Mais de quelle raison d’Etat s’agit-il ?
Celle qui autoriserait notre gouvernement à devenir hors la loi, ou celle qui permettrait à un chef d’Etat étranger de détruire impunément et irrémédiablement un site dont la valeur architecturale et historique dépasse très largement nos frontières ?
N’y aurait-il pas une autre alternative, plus digne, qui consiste à réagir très vivement contre ce projet fou, assimilable à la pire des opérations immobilières qu’on aurait pourtant cru là, inimaginable…
Les experts de la Commission du Vieux Paris protestent :
« - contre l’ampleur et la radicalité des interventions prévues, liées à la mise en œuvre d’un programme beaucoup trop chargé, abritant des dizaines de chambres dotées de tous les accessoires du confort, tels qu’ascenseurs, climatisation et salles de bains en nombre égal à celui des chambres, aboutissant au sacrifice des distributions anciennes et de certains dispositifs architecturaux originels, entraînant le percement de trémies dans les planchers et de saignées dans toutes les maçonneries, au risque d’endommager les décors et les structures ;
« - contre la dépose de toutes les menuiseries extérieures (datant du XVIIe au XXe siècle) ;
« - contre la réalisation de vastes locaux techniques sous la cour et le jardin, en particulier d’un parking dont la sortie sur le quai d’Anjou affectera par sa porte et par le rehaussement du mur d’enceinte, le soubassement des immeubles du quai, site inscrit au patrimoine mondial de l’UNESCO ».
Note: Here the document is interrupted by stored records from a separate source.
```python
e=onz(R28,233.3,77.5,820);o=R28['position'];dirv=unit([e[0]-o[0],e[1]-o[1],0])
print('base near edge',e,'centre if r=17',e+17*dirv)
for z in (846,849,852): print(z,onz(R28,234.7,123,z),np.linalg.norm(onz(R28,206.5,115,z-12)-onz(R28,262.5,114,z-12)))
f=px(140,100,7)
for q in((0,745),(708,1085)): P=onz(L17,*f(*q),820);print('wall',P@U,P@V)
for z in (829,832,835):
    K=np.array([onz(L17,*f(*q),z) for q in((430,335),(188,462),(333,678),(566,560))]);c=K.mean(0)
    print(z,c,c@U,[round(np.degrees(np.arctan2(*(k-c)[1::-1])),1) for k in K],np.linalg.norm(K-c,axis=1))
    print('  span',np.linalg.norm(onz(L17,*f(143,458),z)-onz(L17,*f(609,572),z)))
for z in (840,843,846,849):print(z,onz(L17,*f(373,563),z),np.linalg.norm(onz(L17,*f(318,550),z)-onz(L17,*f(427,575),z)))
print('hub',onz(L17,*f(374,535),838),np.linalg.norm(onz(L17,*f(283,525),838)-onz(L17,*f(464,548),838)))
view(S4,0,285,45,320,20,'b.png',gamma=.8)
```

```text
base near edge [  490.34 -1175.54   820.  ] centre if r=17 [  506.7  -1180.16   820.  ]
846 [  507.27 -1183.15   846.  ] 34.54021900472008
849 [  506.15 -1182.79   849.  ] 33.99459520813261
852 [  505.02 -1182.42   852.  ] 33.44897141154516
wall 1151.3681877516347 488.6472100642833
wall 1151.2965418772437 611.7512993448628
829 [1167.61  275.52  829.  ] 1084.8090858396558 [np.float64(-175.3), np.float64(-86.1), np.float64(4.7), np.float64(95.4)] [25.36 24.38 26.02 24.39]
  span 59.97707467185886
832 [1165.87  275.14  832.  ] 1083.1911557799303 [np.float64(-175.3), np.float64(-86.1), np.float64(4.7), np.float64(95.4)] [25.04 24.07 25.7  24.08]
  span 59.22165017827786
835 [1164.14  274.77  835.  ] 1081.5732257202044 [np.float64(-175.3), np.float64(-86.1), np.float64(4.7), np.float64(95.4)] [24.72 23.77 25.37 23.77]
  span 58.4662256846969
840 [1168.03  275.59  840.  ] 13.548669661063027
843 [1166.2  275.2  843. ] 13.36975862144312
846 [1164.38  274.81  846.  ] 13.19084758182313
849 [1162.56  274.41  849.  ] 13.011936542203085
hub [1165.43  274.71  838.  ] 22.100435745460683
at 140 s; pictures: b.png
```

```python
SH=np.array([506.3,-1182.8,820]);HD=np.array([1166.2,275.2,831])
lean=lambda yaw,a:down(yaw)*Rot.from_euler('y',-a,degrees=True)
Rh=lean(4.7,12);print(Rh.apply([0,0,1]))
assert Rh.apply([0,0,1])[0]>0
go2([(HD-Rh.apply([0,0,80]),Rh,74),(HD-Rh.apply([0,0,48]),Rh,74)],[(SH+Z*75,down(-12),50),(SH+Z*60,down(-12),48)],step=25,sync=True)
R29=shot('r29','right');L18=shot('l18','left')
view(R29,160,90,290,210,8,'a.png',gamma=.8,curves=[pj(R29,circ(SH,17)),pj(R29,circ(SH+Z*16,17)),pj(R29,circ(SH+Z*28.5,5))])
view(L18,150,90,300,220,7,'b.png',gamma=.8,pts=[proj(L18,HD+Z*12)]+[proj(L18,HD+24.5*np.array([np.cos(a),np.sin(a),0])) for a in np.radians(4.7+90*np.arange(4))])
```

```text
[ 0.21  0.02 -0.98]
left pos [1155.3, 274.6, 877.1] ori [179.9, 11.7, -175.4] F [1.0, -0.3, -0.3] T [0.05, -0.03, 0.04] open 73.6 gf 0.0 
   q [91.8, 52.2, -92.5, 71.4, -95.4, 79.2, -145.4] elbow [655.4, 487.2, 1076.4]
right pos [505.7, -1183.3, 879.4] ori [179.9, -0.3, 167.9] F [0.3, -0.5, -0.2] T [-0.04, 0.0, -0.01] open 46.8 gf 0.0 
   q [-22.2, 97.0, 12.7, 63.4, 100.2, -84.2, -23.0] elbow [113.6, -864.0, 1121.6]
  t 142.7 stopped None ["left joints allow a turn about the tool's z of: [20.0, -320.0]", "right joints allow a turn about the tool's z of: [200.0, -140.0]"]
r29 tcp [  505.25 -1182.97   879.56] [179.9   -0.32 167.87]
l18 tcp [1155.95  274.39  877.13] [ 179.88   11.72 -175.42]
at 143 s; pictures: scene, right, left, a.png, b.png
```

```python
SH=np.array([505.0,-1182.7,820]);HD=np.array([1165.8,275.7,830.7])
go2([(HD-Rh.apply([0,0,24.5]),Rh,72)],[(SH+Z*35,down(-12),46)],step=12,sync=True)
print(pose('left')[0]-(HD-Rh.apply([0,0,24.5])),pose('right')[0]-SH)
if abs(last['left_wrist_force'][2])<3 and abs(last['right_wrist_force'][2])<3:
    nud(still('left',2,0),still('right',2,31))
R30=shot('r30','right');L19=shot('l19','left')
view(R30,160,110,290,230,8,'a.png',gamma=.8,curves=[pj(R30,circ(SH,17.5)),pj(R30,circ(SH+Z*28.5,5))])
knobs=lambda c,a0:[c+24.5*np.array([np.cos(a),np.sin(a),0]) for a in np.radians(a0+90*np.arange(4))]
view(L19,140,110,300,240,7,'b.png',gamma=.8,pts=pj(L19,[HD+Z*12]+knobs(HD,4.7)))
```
Je la soutiens sans réserve comme des milliers de Parisiens et de citoyens médusés par tant d’incongruité et d’impudeur.
Madame la Ministre, je vous ai rencontrée personnellement et à votre demande, alors que vous meniez campagne pour les élections municipales parisiennes. Je ne crois pas me tromper en affirmant que vous êtes de celles et de ceux qui nous soutiennent dans nos engagements et nos actions pour la préservation de ce patrimoine, si cher non seulement aux Parisiens, mais à tous les gens de cœur qui placent une partie de leur identité dans cet héritage inaltérable…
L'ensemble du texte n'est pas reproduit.